OCR Enforces Patient’s Right to Religious Visits and Services

July 23, 2020Alerts

On July 21, 2020, the Office of Civil Rights (OCR) announced settlement of a patient complaint with the Prince George’s Hospital Center of the University of Maryland Medical System (UMMS) that enforces a patient’s right to religious visitation in health care facilities even during the COVID-19 pandemic.

The patient was in an intensive care unit following a major car accident. His family requested that a local priest visit and pray with the patient. UMMS denied visitation even though the priest was willing to wear any necessary personal protective equipment and adhere to UMMS infection control and visitor procedures. The Centers for Medicare and Medicaid Services (CMS) through the OCR provided technical assistance to UMMS and required revision to visitor policies for all 13 hospitals in the UMMS system. Of note, the OCR did not impose any penalties or other sanctions. However, as federal guidance becomes better known, enforcement other than technical assistance could become more common.

The OCR announcement and the UMMS policy provide insight into what is prohibited and permissible in visitor policies during the pandemic or any infection control situation. The settlement builds on the CMS revised Infection Control and Prevention Guidance issued on March 30, 2020.

Prohibited:

  • Blanket prohibition on visitors for patients without COVID-19.
  • Total prohibition on visitors for patients diagnosed with COVID-19 or who are under investigation for exposure to COVID-19.
  • Blanket prohibition or restrictions on religious services from clergy for patients who are not suspected or confirmed to have COVID-19 other than limiting such visits and services to a reasonable time in a manner that does not disrupt care.

Limited Exceptions:

Visitation, including by clergy, of patients with COVID-19 or who are under investigation for contracting COVID-19 can be restricted to limited exceptions:

  • At the end of life.
  • For end of life religious services.
  • Two parents or guardians may visit a child during hospital visiting hours and one may remain overnight if the hospital can accommodate the overnight visit.
  • Patients with disabilities, including those who are suspected or confirmed to have COVID-19, may have two designated support persons or guardians stay with them during hospital visiting hours and one may remain overnight if the hospital can accommodate him or her.

Permitted:

  • Screening visitors for COVID-19 or exposure to COVID-19.
  • Limiting the number of visitors and hours for visitation.
  • Restricting the location for visitation.
  • Requiring personal protective equipment, such as facemasks.
  • Prohibiting visitation during active clinical care.
  • Prohibiting visitation for patients with suspected or confirmed COVID-19 except in the circumstances listed above.
  • Prohibiting visitation for outpatients with suspected or confirmed COVID-19 except for persons with disabilities.
  • Limiting visitors for outpatient appointments to designated waiting areas except for patients with disabilities in need of support persons.
  • Limiting visitors to age 18 or older unless they are the parent of a patient.
  • Limiting visitors to one person per day.
  • Not permitting visitors to leave and come back in the same day.
  • Enforcement of proper infection prevention practices and adherence to visitor policy rules.
  • Requiring visitors to sign an acknowledgment or acceptance of risk, particularly in visiting COVID positive units.

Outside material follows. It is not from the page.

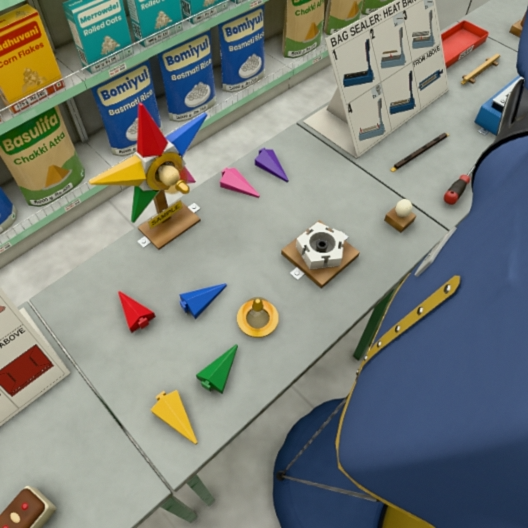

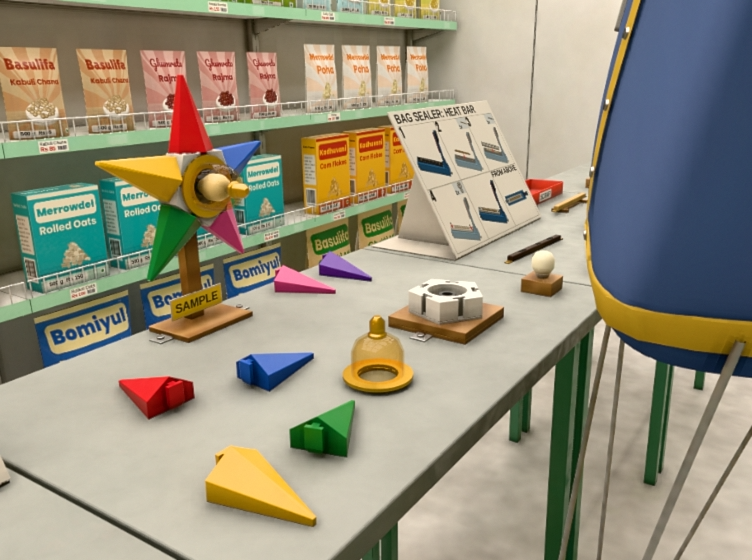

Facilities should review visitor policies to ensure they adhere to this guidance. Facilities would also be well served to develop criteria for evaluating what constitutes “end of life“ and who qualifies as a “person with disabilities in need of a support person.”

Having such guidance in place will inform patients, reduce arbitrariness or inconsistency in applying the policy to different religious denominations, forms of disability and patient circumstances, help staff enforce appropriate policies and reduce the risk of violating patient rights and OCR guidance. OCR is likely to become less tolerant of inappropriate visitor policies now that CMS has provided guidance and OCR has announced enforcement that implements CMS guidance.